Evaluation of biosorption potential
Biosorption potential of isolated and characterized bacterial strain named as AMIC1was determined against two metals i.e. Ni and Co. For this purpose, one set (each containing 02 glass culture bottles) having capacity of 500 ml was prepared for each metal supplemented with 200 ml of LB broth with initial metal concentration of 50 ppm for both metals. After autoclaving each set was inoculated with 02 ml of 18-h old bacterial culture having turbidity equal to 0.5 McFarland. Culture bottles were kept under constant agitation at 37 °C for 24 and 48 h then centrifuged at 14,000 rpm for 05 min and supernatants were collected and stored at − 20 °C for heavy metal analyses. Heavy metals present in solution were measured through Inductively Coupled Plasma-Optical Emission Spectroscopy (ICP-OES) (Ramyakrishna and Sudhamani 2016).
FT-IR analysis of bacterial biomass
Fourier transform infrared spectroscopy (FT-IR) was used to analyze the functional groups and overall nature of chemical bonds in bacterial strain. Infrared spectra of the control (bacteria grown without metal stress) and tested (bacteria grown with metal stress, Ni or Co) biomass were obtained by grinding 02 mg of freeze-dried biomass with 200 mg dry potassium bromide (KBr) powder (1:100) ratio in mortar. Obtained mixture was pressed to get translucent sample discs using pressure bench press. The FT-IR analysis was performed by using PerkinElmer Spectrum Version 10.4.3. The spectral data were collected over the range of 450–4000 cm−1 (Ramyakrishna and Sudhamani 2016).
Scanning electron microscopy (SEM)
Outer morphology of the bacterial cells before and after biosorption was examined using SEM (Carl Zeiss Supra 55 Gemin; German Technology, Jena, Germany). Prepared samples were placed on the sample holder (stub) with carbon tape.

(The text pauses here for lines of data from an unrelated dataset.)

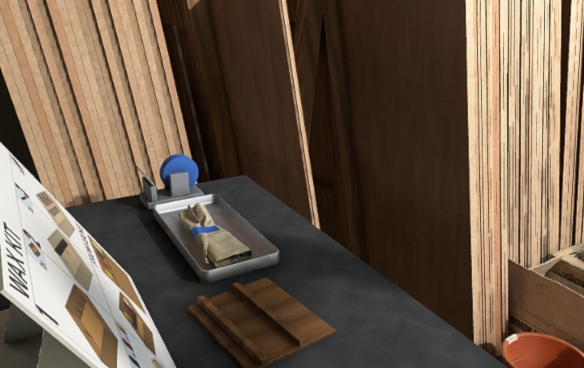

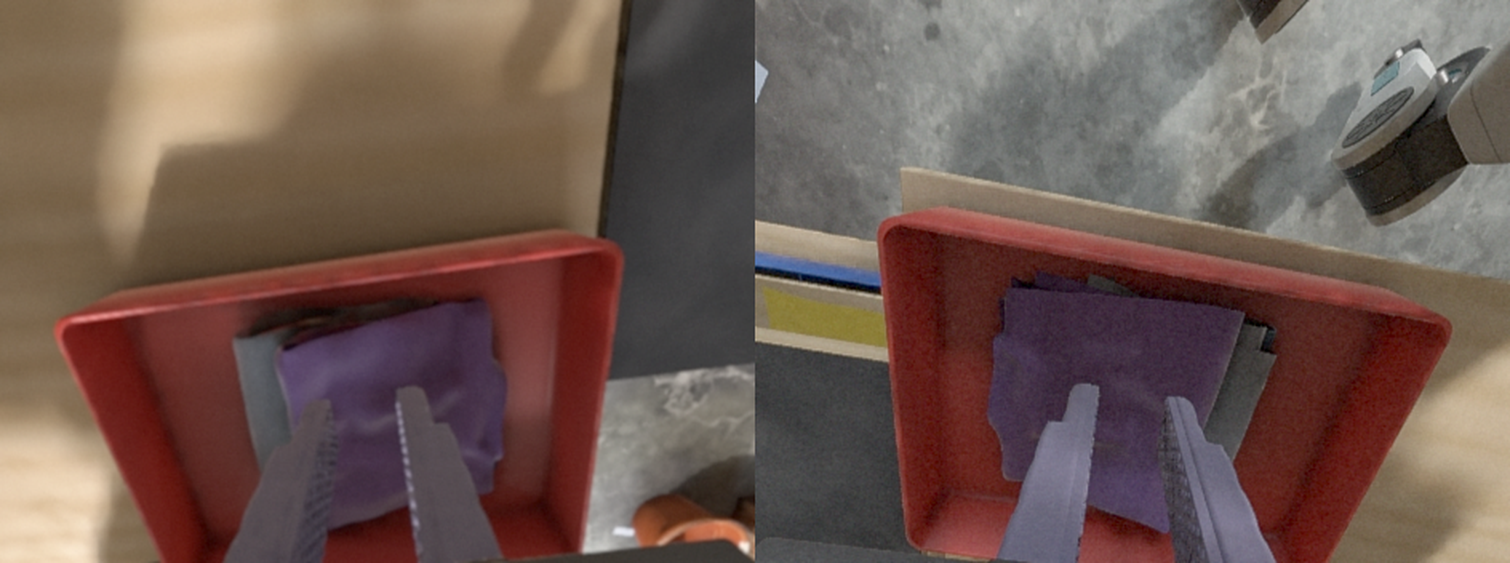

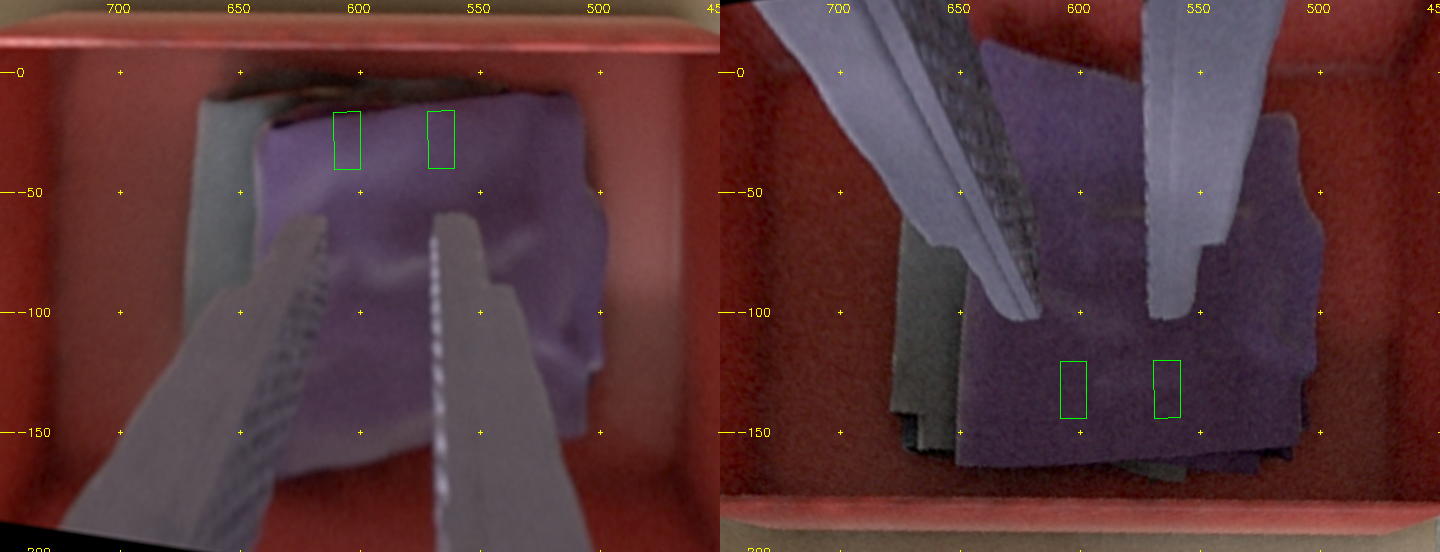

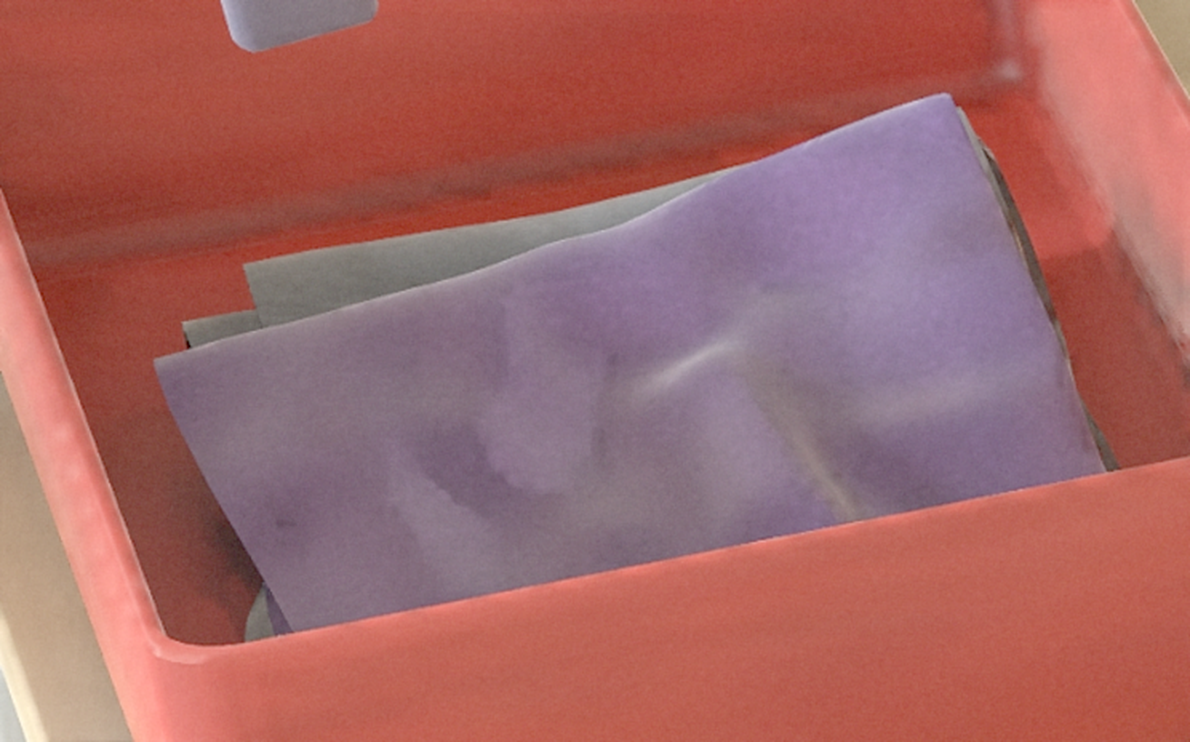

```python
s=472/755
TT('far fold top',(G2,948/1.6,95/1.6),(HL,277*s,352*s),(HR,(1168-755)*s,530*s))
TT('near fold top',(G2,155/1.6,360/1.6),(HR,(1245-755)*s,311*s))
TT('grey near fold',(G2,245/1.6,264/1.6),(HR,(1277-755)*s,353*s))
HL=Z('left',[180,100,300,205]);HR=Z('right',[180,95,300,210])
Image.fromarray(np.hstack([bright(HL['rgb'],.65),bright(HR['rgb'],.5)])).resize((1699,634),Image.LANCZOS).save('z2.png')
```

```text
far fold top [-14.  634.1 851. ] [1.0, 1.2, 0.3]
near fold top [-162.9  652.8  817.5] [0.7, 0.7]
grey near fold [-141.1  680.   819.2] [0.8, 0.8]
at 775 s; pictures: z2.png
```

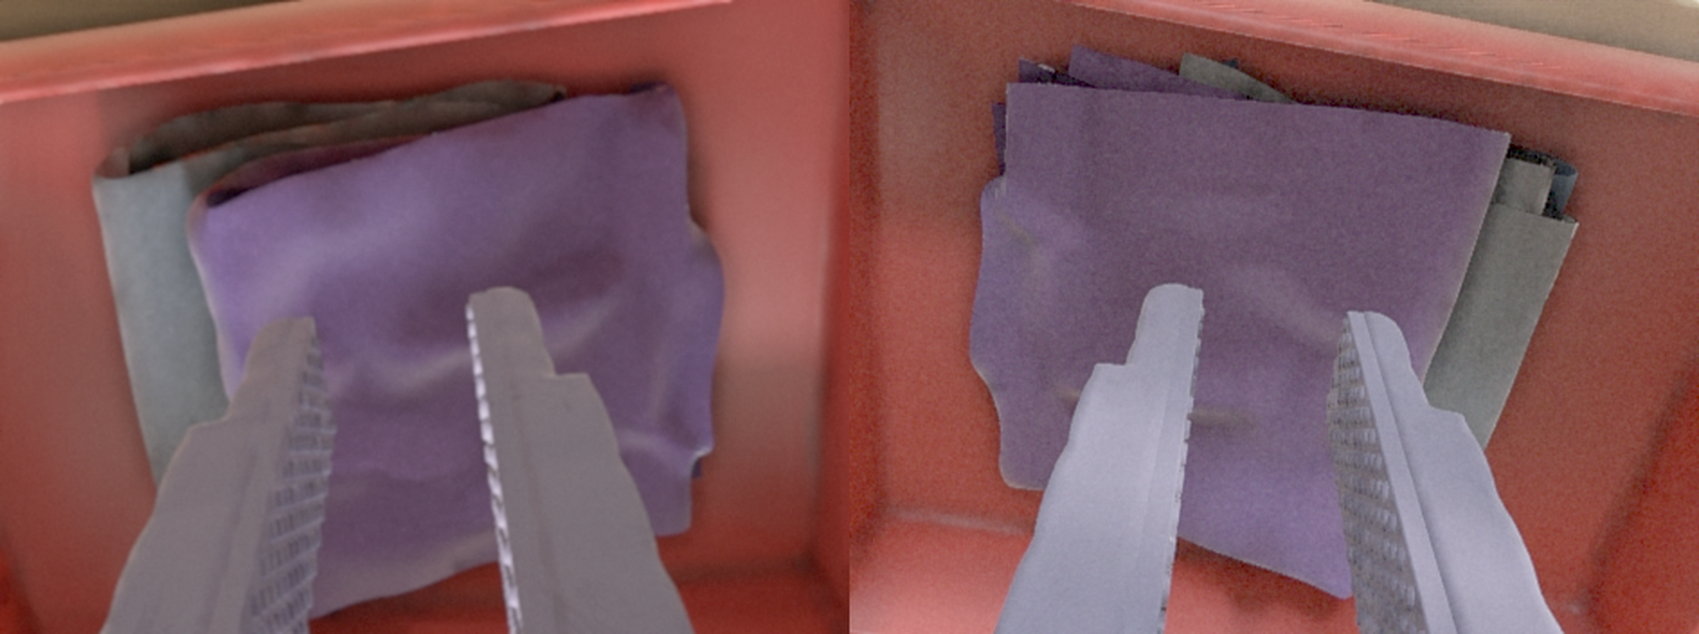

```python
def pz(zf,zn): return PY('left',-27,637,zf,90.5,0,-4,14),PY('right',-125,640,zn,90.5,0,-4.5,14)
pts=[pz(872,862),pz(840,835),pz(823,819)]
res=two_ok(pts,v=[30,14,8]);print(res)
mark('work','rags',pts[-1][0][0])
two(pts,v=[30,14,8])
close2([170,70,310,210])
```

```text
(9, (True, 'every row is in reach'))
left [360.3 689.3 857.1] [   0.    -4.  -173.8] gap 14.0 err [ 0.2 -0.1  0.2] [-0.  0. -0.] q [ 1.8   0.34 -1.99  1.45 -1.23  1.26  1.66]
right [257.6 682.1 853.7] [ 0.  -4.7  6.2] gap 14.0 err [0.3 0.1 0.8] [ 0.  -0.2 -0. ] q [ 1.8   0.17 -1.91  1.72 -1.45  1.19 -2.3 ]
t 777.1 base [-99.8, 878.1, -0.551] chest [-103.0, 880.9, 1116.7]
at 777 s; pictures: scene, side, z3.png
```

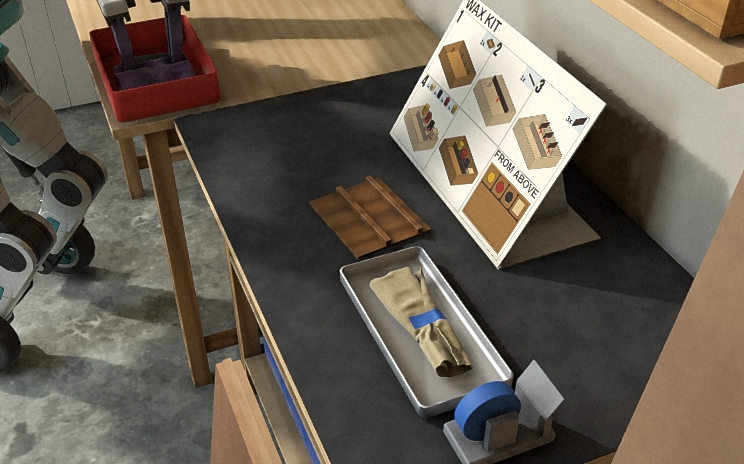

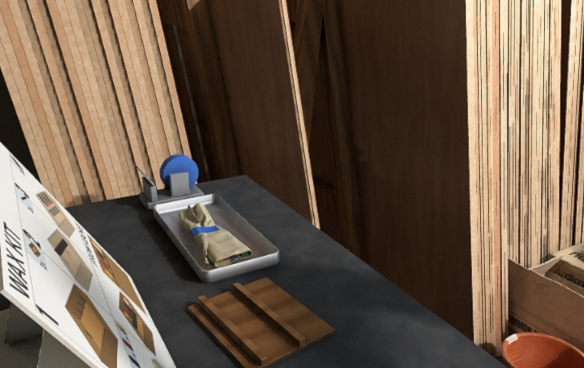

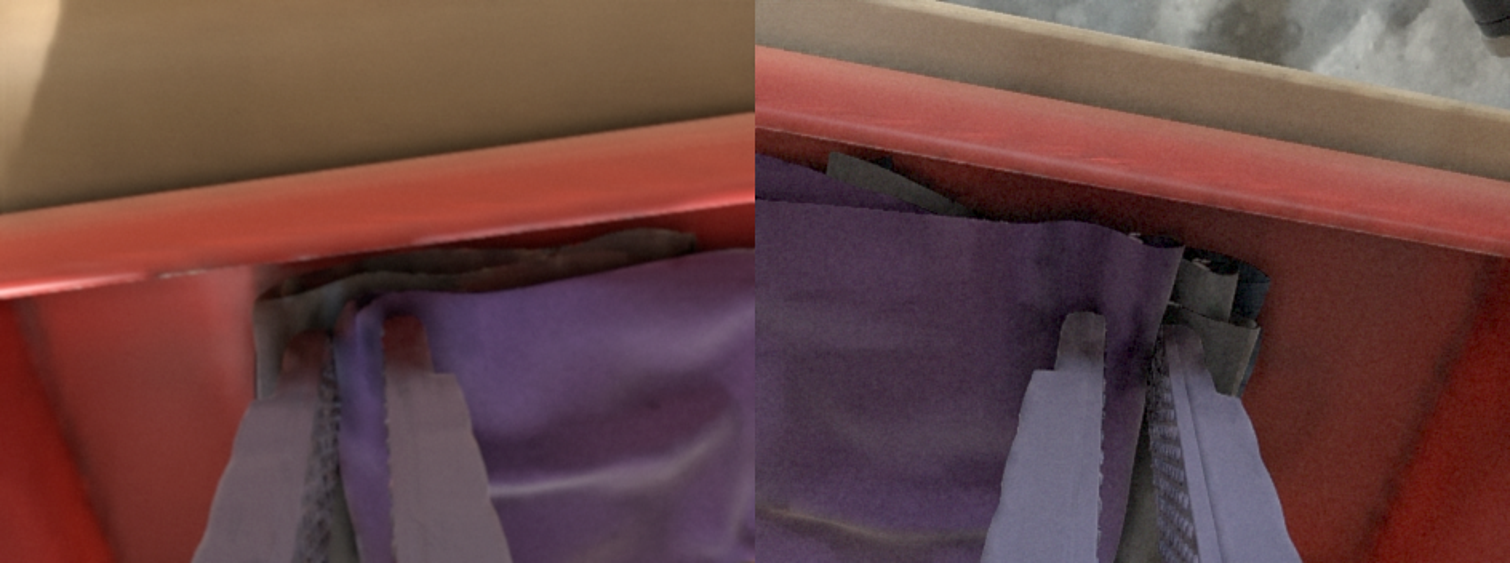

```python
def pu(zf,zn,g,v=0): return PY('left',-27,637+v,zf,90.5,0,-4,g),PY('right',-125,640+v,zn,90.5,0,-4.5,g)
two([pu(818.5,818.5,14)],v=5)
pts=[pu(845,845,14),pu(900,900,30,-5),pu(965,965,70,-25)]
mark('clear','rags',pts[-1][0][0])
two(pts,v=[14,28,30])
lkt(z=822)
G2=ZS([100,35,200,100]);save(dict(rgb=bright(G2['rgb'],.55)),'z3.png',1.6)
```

In order to increase the electron conduction and to improve the quality of micrographs, a conductive layer of gold was made with portable SC7620 ‘Mini’ sputter coater/glow discharge system (Quorum Technologies Ltd, Laughton, UK) (Michalak et al. 2014).
Statistical analysis
The data was analyzed by calculating mean ± SE, analysis of variance (ANOVA), regression, co-relation and Z test was performed by using Minitab software. P value was calculated to see the significant results. Results showing P value less than 0.05 were considered as significant (P < 0.05) and whereas P value less than 0.01 as highly significant (P < 0.01).